Lens: Minolta 100mm f2.8 macro
Camera: NEX-7, ISO200, f11, 1/160, raw

When I was a little boy I was all about dinosaurs. I guess most of the little boys in the first half of the eighties were just the same. I still remember when my parents brought me to the American Museum of Natural History, which hosted some huge dinosaur skeletons, one of which of the great T-Rex! It’s the solely memory of the time we lived in New York. I was four years old.
No, wait, I have other two memories from that time. One is that my father was daily driving by the Twin Towers on his way to work, and that each and every time he’d tell me that those were the legs of Mazinger, the cartoon robot I used to watch at the time. The other one is that a few days after the visit to the museum, we returned there and my mother bought me some models of the dinosaurs’ skeletons. I loved them.
When I learned how to read, my father bought me a book about dinosaurs. It was great, because it was all about evolution, this epic thing which took the squishy and useless animals our world was populated with in its early days, and transformed them into majestic, grandiose, unrivaled, reptile monsters which rocked for millions of years. There was the one able to kill with the rocky head, the one equipped with a spiky tail, the one like a tank with a horn, the flying one!, and then there was the best, the most gigantic, massive, ferocious, bloody, bossy, beastie killer ever: the T-Rex!
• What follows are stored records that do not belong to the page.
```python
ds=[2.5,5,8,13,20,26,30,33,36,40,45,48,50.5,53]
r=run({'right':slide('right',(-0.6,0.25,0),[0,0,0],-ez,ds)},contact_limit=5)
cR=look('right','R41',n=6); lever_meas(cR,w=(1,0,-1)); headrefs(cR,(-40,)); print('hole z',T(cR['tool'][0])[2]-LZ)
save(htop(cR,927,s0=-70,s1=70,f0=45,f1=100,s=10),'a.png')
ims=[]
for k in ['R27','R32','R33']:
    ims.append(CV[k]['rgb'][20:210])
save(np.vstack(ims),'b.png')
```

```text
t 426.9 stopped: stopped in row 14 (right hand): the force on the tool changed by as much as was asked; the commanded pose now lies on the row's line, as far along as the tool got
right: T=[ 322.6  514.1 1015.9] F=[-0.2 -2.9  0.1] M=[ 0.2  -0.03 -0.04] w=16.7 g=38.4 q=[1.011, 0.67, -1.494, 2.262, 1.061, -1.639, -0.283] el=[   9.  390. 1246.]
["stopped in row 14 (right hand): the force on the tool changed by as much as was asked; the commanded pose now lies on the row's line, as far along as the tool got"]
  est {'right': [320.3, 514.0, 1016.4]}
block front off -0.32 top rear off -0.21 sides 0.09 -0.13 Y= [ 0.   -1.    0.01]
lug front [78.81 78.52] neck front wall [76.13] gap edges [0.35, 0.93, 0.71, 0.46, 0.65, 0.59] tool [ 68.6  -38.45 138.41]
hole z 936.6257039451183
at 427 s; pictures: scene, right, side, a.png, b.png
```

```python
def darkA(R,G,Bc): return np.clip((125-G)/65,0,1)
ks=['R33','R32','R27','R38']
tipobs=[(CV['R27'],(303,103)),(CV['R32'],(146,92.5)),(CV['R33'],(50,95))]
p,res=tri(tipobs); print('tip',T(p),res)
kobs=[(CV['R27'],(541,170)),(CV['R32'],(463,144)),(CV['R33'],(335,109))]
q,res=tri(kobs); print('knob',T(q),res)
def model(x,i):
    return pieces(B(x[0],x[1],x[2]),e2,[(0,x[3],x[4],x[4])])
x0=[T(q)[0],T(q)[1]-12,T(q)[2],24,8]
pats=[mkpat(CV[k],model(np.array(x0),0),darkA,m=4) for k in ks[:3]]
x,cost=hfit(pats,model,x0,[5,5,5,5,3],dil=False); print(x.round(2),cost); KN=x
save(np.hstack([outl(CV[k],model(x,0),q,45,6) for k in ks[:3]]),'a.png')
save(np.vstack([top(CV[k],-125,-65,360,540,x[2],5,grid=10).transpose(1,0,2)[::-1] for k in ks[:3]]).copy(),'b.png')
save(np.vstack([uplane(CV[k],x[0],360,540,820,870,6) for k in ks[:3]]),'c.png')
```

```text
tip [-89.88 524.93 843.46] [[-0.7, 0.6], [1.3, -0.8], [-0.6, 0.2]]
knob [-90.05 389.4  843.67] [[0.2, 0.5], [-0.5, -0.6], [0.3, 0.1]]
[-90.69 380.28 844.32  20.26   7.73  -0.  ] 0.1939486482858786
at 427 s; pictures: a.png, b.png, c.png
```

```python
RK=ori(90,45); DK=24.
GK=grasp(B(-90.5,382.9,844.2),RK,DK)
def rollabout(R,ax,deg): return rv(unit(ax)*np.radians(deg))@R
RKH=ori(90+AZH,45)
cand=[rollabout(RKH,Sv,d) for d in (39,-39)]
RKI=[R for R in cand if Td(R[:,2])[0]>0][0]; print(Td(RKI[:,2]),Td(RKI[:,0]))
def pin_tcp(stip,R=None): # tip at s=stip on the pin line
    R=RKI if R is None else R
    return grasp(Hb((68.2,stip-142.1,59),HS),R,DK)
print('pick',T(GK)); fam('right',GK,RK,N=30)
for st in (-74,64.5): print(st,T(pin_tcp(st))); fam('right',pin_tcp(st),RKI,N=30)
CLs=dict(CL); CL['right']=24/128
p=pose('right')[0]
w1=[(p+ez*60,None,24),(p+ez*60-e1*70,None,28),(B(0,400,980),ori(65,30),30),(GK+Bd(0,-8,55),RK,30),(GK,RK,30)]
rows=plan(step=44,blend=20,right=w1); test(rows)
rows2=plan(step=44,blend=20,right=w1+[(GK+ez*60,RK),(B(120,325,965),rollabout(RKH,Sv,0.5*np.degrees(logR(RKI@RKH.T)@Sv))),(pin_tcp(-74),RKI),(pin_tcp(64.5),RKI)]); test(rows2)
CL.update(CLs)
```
Then the book would show how many possible explanations there were about why those huge monsters happened to disappear all together, and how this disappearance left space to the mammals, mostly rats, to evolve into all the current animals. Things got much less epic since then, and I obviously felt a bit disappointed that nature couldn’t keep at least a handful of dinosaurs alive in some little island somewhere. But I also appreciated the event as good timing. Can you imagine the first human beings trying to build the first cultures, if they had to cope daily with some Godzilla monsters?